Focusing on space management will maximize and drive incremental sales at the store shelf.
Over the past decades, we have observed considerable innovative advancement in many of our daily tools. From phones and cars to how we shop and watch television, they have all been reinvented in much more imaginative ways and have become simplified and intelligent. At the same time, they opened a world of new opportunities, each on its own. This is normal. What is abnormal is the speed at which we are seeing innovation take place. This is opening a world of opportunities daily for startups to disrupt.
All is true except in category management. Innovation has been fragmented and highly repetitive. The most challenging and most stagnating component is space management. It has gone through two decades of more of the same, just with different platforms, different skin and different lipstick. This type of advancement isn’t innovation. Space management is way overdue for a “burn the boats” approach – a whole new way of thinking.
[Read more: "Innovating Category Management: Listening Through Imagery"]
What Is It?
Focusing on space management or building planograms and supporting tools for building these visual schematics and all of the components around them will maximize and drive incremental sales at the store shelf. This seems simple and harmless enough, but not quite. In addition to working with sales data and many other sources, the most complicated of them all is the space component of determining the product location and real estate on the shelf. The complication comes from balancing the art and science of building a schematic, not to mention all the negotiation aspects of getting a product to the shelf.
How We Got Here
The tools evolved and advanced through the years, but the process remained focused on moving boxes on the shelf and manipulating facings. Many careers were built literally by moving boxes on a digital shelf, analyzing and considering sales performance data from chain to store level, and mainly using rules and formulas to generate a planogram for the optimal shopping experience for that chain and store.
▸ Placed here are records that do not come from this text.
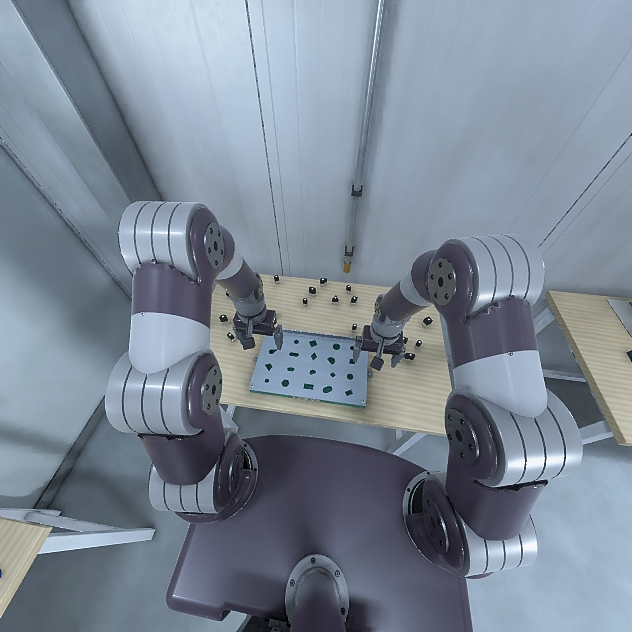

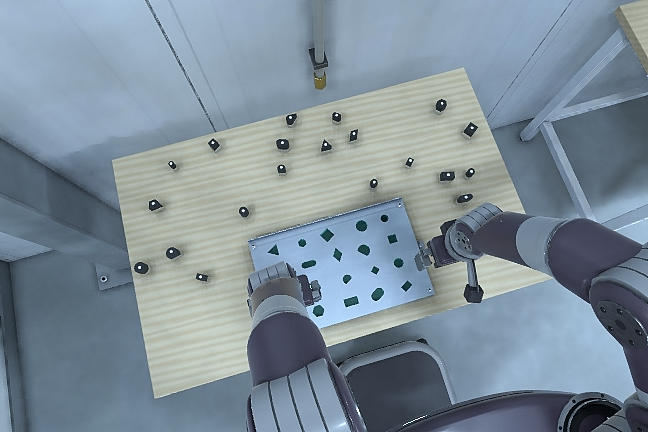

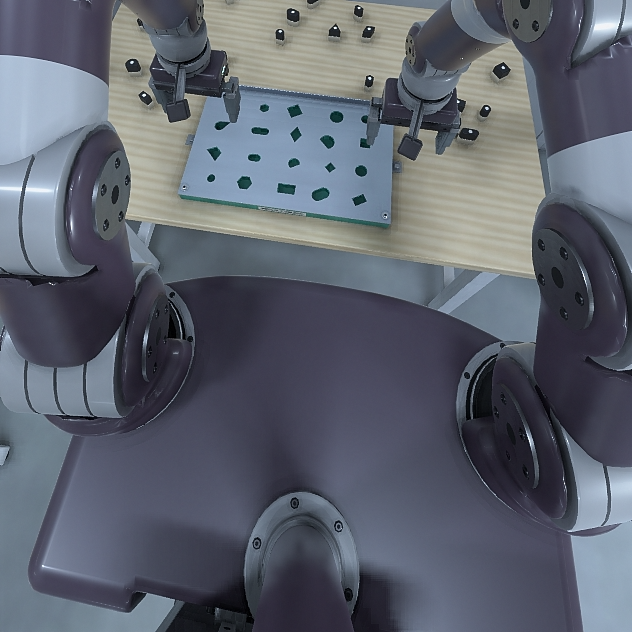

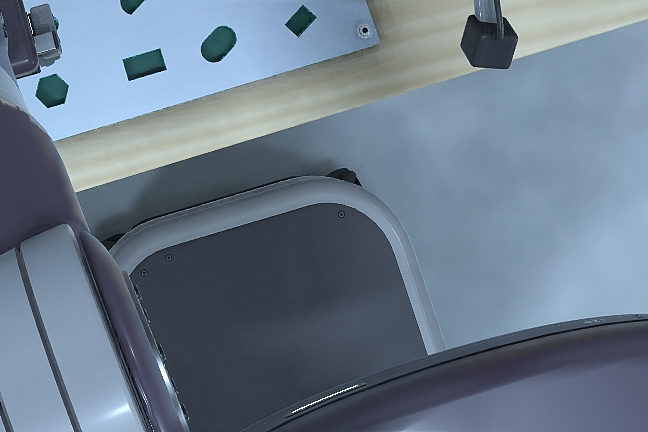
This was a laborious effort, especially when the localization of planograms became the norm. Expanded customization, scripting and formula-based rules capabilities in core solutions were needed to solve this problem. This mainly consisted of automating repetitive tasks without the benefits of artificial intelligence (AI) advancements.
Those responsible for the birth of category management, and who built the industry from day one, still influence it decades later. The ingenuity and discipline they introduced to retail are everlasting. Here’s Dr. Brian Harris’ view of the current state of category management: “The industry focus on automation of repetitive tasks held it back. We must think of ways to leverage AI and deliver meaningful solutions. New technologies available can enable scale, speed and accuracy to advance well beyond legacy approaches.”
Things Are Changing
We are starting to see a wave of change in user expectations. Can you imagine a recent graduate using a ’70s- or ’80s-style tool to spend their day moving boxes on a digital shelf? It’s time to pass the baton and give new thinking a chance.
Several emerging solutions from innovators are showing promise and introducing new approaches. I’ve highlighted a few in the next paragraph. This needs to be more comprehensive, but I hope it provides a window of possibilities to consider and support.
Companies like 345 Global are rethinking the end-to-end category management solution. Cantactix and Nuqleous built automation to simplify the use of space management tools. The MerchLogix store solution now includes cloud-based floor planning and space planning.
The Future of Space
For years, plans have been primarily based on historical data, but data has become more granular and available over time. The challenge consistently has been that space-to-sales analysis is based on space plans rather than on actuals. It was deemed good enough for several reasons. With the growing adoption of cameras and robotic data collection at the store level, however, an AI-driven space management solution will be possible and reliable. Relying on humans to manually move boxes on shelves or scripting automation and rules will slowly take a backseat to more intelligent systems able to learn and adjust more rapidly than any overengineered system that we currently have. How are solution providers getting ready for that day?
For leaders, it’s time to unleash and reclaim the creativity that helped build your market share and start to foster innovation internally and with others in the market in a collaborative, nurturing way. Yes, it makes a difference.
For newcomers, the market is ripe and has long awaited a fresh approach. This is resonating globally. Collaborate and partner where possible. The old rules and preconceived status quo are changing. Retailers are more open and willing to explore and consider new solutions than ever before.
Now is the time to take advantage of this opportunity. The company that can provide genuine AI capabilities for planogram solutions will significantly disrupt an industry that desperately needs innovation. This will result in a more efficient way to scale and increase speed and accuracy, ultimately providing customer satisfaction at the shelf.